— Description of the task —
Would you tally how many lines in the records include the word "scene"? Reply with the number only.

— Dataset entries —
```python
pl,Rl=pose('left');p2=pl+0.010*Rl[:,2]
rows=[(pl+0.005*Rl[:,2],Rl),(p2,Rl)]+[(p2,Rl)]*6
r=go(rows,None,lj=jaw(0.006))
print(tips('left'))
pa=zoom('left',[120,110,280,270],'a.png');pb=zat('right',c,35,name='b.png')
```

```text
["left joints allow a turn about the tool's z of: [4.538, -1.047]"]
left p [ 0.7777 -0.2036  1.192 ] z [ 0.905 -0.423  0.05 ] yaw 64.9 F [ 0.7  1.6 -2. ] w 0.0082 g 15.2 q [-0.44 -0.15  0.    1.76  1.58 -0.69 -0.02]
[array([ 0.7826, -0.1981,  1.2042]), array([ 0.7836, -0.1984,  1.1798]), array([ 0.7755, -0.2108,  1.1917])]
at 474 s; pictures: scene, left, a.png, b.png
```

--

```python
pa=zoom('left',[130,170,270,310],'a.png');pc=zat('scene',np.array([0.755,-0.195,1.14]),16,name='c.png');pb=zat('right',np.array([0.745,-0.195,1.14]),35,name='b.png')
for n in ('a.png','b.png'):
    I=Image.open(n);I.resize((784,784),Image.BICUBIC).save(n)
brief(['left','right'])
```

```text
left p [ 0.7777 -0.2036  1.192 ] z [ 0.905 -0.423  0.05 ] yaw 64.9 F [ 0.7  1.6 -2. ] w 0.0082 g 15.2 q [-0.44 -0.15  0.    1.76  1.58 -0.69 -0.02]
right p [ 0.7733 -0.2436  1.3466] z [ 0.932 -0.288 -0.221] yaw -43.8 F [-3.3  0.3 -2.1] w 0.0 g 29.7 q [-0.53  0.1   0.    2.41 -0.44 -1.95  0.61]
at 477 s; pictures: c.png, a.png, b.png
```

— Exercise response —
2